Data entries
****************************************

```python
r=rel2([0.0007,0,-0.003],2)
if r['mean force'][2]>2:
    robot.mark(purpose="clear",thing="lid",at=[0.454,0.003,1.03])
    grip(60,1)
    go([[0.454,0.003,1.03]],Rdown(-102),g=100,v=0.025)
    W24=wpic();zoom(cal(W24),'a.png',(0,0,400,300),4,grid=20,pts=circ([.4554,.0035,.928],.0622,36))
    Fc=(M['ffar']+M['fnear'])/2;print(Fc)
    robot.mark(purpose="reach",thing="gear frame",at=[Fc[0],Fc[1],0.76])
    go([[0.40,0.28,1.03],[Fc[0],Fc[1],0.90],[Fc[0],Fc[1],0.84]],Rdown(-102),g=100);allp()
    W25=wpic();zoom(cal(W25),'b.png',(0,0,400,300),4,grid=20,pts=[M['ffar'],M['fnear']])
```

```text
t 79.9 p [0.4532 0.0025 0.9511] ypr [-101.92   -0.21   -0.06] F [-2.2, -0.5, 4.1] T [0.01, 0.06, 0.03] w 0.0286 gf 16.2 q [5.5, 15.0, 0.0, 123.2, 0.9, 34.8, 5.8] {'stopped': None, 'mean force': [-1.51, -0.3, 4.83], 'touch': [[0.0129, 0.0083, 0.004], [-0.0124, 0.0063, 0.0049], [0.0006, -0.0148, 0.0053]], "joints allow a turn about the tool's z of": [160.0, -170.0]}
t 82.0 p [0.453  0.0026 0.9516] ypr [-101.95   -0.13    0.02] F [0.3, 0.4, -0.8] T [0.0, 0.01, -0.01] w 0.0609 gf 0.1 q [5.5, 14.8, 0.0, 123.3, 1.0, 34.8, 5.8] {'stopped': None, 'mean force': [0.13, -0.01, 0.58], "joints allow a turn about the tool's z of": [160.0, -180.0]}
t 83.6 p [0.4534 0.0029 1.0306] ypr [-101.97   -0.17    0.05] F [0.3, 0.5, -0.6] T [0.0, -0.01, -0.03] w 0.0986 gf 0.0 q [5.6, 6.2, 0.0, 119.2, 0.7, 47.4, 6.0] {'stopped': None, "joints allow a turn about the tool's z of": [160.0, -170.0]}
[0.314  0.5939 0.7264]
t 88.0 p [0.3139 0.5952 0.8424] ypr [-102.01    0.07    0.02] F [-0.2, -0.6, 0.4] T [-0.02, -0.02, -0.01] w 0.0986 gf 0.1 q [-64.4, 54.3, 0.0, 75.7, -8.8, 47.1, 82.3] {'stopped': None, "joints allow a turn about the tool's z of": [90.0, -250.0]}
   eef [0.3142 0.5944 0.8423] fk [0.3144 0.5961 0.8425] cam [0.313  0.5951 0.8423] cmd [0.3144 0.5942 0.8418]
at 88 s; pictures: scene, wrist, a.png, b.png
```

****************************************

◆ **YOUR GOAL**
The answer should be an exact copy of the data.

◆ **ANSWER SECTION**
```python
r=rel2([0.0007,0,-0.003],2)
if r['mean force'][2]>2:
    robot.mark(purpose="clear",thing="lid",at=[0.454,0.003,1.03])
    grip(60,1)
    go([[0.454,0.003,1.03]],Rdown(-102),g=100,v=0.025)
    W24=wpic();zoom(cal(W24),'a.png',(0,0,400,300),4,grid=20,pts=circ([.4554,.0035,.928],.0622,36))
    Fc=(M['ffar']+M['fnear'])/2;print(Fc)
    robot.mark(purpose="reach",thing="gear frame",at=[Fc[0],Fc[1],0.76])
    go([[0.40,0.28,1.03],[Fc[0],Fc[1],0.90],[Fc[0],Fc[1],0.84]],Rdown(-102),g=100);allp()
    W25=wpic();zoom(cal(W25),'b.png',(0,0,400,300),4,grid=20,pts=[M['ffar'],M['fnear']])
```

```text
t 79.9 p [0.4532 0.0025 0.9511] ypr [-101.92   -0.21   -0.06] F [-2.2, -0.5, 4.1] T [0.01, 0.06, 0.03] w 0.0286 gf 16.2 q [5.5, 15.0, 0.0, 123.2, 0.9, 34.8, 5.8] {'stopped': None, 'mean force': [-1.51, -0.3, 4.83], 'touch': [[0.0129, 0.0083, 0.004], [-0.0124, 0.0063, 0.0049], [0.0006, -0.0148, 0.0053]], "joints allow a turn about the tool's z of": [160.0, -170.0]}
t 82.0 p [0.453  0.0026 0.9516] ypr [-101.95   -0.13    0.02] F [0.3, 0.4, -0.8] T [0.0, 0.01, -0.01] w 0.0609 gf 0.1 q [5.5, 14.8, 0.0, 123.3, 1.0, 34.8, 5.8] {'stopped': None, 'mean force': [0.13, -0.01, 0.58], "joints allow a turn about the tool's z of": [160.0, -180.0]}
t 83.6 p [0.4534 0.0029 1.0306] ypr [-101.97   -0.17    0.05] F [0.3, 0.5, -0.6] T [0.0, -0.01, -0.03] w 0.0986 gf 0.0 q [5.6, 6.2, 0.0, 119.2, 0.7, 47.4, 6.0] {'stopped': None, "joints allow a turn about the tool's z of": [160.0, -170.0]}
[0.314  0.5939 0.7264]
t 88.0 p [0.3139 0.5952 0.8424] ypr [-102.01    0.07    0.02] F [-0.2, -0.6, 0.4] T [-0.02, -0.02, -0.01] w 0.0986 gf 0.1 q [-64.4, 54.3, 0.0, 75.7, -8.8, 47.1, 82.3] {'stopped': None, "joints allow a turn about the tool's z of": [90.0, -250.0]}
   eef [0.3142 0.5944 0.8423] fk [0.3144 0.5961 0.8425] cam [0.313  0.5951 0.8423] cmd [0.3144 0.5942 0.8418]
at 88 s; pictures: scene, wrist, a.png, b.png
```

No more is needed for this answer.